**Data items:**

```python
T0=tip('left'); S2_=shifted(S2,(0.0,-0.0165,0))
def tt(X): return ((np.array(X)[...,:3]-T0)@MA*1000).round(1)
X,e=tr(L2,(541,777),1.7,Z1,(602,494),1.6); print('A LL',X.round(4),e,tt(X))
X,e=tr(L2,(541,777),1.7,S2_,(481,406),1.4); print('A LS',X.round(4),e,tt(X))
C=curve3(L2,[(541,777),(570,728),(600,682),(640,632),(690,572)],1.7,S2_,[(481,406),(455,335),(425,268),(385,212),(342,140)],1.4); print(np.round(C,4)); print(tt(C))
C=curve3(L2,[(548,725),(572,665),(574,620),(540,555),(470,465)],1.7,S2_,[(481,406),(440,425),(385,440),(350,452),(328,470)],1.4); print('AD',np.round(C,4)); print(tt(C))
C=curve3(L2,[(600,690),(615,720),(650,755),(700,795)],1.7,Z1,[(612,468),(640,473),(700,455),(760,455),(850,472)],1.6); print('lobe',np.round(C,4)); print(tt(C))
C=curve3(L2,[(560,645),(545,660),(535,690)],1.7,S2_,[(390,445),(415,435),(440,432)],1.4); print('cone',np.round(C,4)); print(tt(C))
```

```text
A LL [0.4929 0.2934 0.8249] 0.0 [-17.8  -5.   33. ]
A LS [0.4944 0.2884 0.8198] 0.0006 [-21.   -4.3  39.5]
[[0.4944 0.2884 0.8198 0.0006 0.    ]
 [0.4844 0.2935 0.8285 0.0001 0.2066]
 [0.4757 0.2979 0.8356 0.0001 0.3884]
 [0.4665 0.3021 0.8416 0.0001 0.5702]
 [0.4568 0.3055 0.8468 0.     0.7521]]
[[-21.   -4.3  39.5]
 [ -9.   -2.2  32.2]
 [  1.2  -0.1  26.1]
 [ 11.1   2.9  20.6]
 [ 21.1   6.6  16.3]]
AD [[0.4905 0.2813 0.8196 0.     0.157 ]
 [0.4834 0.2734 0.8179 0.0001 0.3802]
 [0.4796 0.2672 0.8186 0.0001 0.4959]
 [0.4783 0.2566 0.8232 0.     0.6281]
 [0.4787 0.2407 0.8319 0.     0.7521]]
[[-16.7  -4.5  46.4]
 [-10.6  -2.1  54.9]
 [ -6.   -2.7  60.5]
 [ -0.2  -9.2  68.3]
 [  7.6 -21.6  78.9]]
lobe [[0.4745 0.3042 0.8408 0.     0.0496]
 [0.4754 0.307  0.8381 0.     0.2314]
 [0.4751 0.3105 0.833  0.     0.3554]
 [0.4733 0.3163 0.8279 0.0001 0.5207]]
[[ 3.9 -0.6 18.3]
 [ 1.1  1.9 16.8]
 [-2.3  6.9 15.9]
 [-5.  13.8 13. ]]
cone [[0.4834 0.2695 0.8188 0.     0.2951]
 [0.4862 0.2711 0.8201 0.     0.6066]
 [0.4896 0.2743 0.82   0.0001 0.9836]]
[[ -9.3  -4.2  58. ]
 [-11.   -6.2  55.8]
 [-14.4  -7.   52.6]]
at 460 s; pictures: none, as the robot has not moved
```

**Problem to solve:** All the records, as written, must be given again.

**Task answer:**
```python
T0=tip('left'); S2_=shifted(S2,(0.0,-0.0165,0))
def tt(X): return ((np.array(X)[...,:3]-T0)@MA*1000).round(1)
X,e=tr(L2,(541,777),1.7,Z1,(602,494),1.6); print('A LL',X.round(4),e,tt(X))
X,e=tr(L2,(541,777),1.7,S2_,(481,406),1.4); print('A LS',X.round(4),e,tt(X))
C=curve3(L2,[(541,777),(570,728),(600,682),(640,632),(690,572)],1.7,S2_,[(481,406),(455,335),(425,268),(385,212),(342,140)],1.4); print(np.round(C,4)); print(tt(C))
C=curve3(L2,[(548,725),(572,665),(574,620),(540,555),(470,465)],1.7,S2_,[(481,406),(440,425),(385,440),(350,452),(328,470)],1.4); print('AD',np.round(C,4)); print(tt(C))
C=curve3(L2,[(600,690),(615,720),(650,755),(700,795)],1.7,Z1,[(612,468),(640,473),(700,455),(760,455),(850,472)],1.6); print('lobe',np.round(C,4)); print(tt(C))
C=curve3(L2,[(560,645),(545,660),(535,690)],1.7,S2_,[(390,445),(415,435),(440,432)],1.4); print('cone',np.round(C,4)); print(tt(C))
```

```text
A LL [0.4929 0.2934 0.8249] 0.0 [-17.8  -5.   33. ]
A LS [0.4944 0.2884 0.8198] 0.0006 [-21.   -4.3  39.5]
[[0.4944 0.2884 0.8198 0.0006 0.    ]
 [0.4844 0.2935 0.8285 0.0001 0.2066]
 [0.4757 0.2979 0.8356 0.0001 0.3884]
 [0.4665 0.3021 0.8416 0.0001 0.5702]
 [0.4568 0.3055 0.8468 0.     0.7521]]
[[-21.   -4.3  39.5]
 [ -9.   -2.2  32.2]
 [  1.2  -0.1  26.1]
 [ 11.1   2.9  20.6]
 [ 21.1   6.6  16.3]]
AD [[0.4905 0.2813 0.8196 0.     0.157 ]
 [0.4834 0.2734 0.8179 0.0001 0.3802]
 [0.4796 0.2672 0.8186 0.0001 0.4959]
 [0.4783 0.2566 0.8232 0.     0.6281]
 [0.4787 0.2407 0.8319 0.     0.7521]]
[[-16.7  -4.5  46.4]
 [-10.6  -2.1  54.9]
 [ -6.   -2.7  60.5]
 [ -0.2  -9.2  68.3]
 [  7.6 -21.6  78.9]]
lobe [[0.4745 0.3042 0.8408 0.     0.0496]
 [0.4754 0.307  0.8381 0.     0.2314]
 [0.4751 0.3105 0.833  0.     0.3554]
 [0.4733 0.3163 0.8279 0.0001 0.5207]]
[[ 3.9 -0.6 18.3]
 [ 1.1  1.9 16.8]
 [-2.3  6.9 15.9]
 [-5.  13.8 13. ]]
cone [[0.4834 0.2695 0.8188 0.     0.2951]
 [0.4862 0.2711 0.8201 0.     0.6066]
 [0.4896 0.2743 0.82   0.0001 0.9836]]
[[ -9.3  -4.2  58. ]
 [-11.   -6.2  55.8]
 [-14.4  -7.   52.6]]
at 460 s; pictures: none, as the robot has not moved
```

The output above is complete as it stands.